In one well-known scene, after he has fed the 5,000 on the shores of the Sea of Galilee, Jesus launches into a speech known as the “Bread of Life Discourse”. John’s Gospel uses several metaphors to describe Jesus here, including both bread and meat – and scholars have argued that Jesus means what he says.
First Jesus declares: “I am the living bread.” Those listening to him are understandably confused, since they don’t see a loaf of bread in front of them but “Jesus, the son of Joseph, whose father and mother we know.” When Jesus hears them doubting his claims, he repeats his claim three times, finally stating explicitly that “the bread … is my flesh”.
After this conversation, Jesus makes a second claim about his body; this time, that it is flesh to be eaten. In the King James Version, Jesus emphatically declares: “My flesh is meat indeed.” Even if we accept a metaphorical reading of Jesus’s words, there is no question that John the Evangelist understood Jesus in edible terms.
Offense and the Gospels
If Jesus as bread and meat is biblical in its origins, it might be surprising to see that the outrage over these claims is not unique to the current uproar around the Greggs advert.

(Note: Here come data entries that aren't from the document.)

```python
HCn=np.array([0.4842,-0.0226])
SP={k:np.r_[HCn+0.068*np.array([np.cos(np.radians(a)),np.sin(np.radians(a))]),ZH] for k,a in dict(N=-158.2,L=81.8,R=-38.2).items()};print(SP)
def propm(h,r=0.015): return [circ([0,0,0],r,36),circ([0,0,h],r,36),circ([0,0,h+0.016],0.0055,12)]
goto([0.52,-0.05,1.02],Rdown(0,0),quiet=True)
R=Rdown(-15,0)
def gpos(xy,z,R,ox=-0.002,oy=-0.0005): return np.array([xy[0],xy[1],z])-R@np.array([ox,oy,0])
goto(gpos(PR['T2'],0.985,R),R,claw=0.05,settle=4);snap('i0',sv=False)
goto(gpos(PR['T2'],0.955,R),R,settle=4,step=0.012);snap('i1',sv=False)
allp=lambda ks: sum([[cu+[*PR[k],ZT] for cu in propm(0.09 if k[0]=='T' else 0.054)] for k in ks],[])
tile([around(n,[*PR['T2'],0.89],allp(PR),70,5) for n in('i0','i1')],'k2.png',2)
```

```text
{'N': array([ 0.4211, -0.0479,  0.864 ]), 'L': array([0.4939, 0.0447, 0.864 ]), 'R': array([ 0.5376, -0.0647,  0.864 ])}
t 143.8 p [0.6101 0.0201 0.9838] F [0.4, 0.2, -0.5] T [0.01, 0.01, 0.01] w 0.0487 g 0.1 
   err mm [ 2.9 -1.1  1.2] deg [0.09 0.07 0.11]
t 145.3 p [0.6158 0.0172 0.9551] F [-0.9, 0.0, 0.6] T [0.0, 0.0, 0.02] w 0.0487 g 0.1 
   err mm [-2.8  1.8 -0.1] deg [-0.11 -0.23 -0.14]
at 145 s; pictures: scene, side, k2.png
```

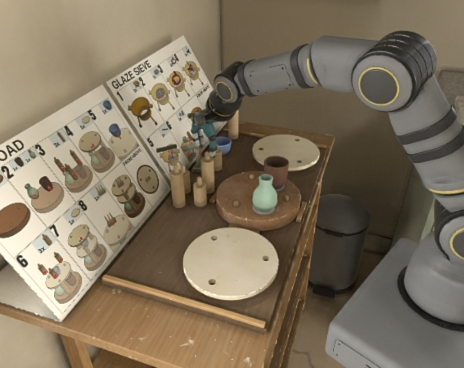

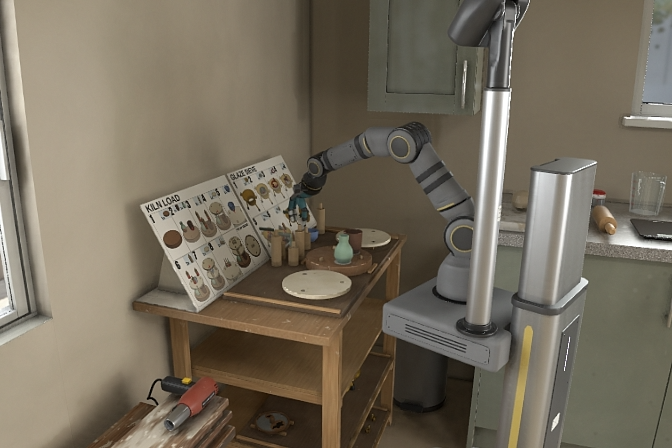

The Gospel of John first describes people’s disbelief of what Jesus says – they doubt he is the bread he claims to be. But the real outrage comes when Jesus declares that he’s made of meat, and that people should be eating him. Even his followers, his disciples, have trouble with this: “When many of his disciples heard it, they said, ‘This teaching is difficult; who can accept it?’” Jesus, seeing that what he’s said has offended them, doubles down on his claims – and some of his (nameless) disciples decide to leave him.
Not unlike the current furor over Jesus the Sausage Roll, the Gospel of John depicts uproar and offense at Jesus being compared to food. It seems that comparing Jesus to food has a long history of causing outrage, then, but that doesn’t mean that it’s wrong – the Bible itself recognizes both the comparison and the ensuing offense.
War on Christmas
Paradoxically, then, Greggs has actually provided a scripture-inspired vision of the nativity that Christians often complain is increasingly absent in the run-up to Christmas.
While there is no real war on Christmas, those anxious about what they perceive as a lack of Jesus in the advent season should take another look at the Greggs ad, which places a biblical understanding of Jesus right in the centre.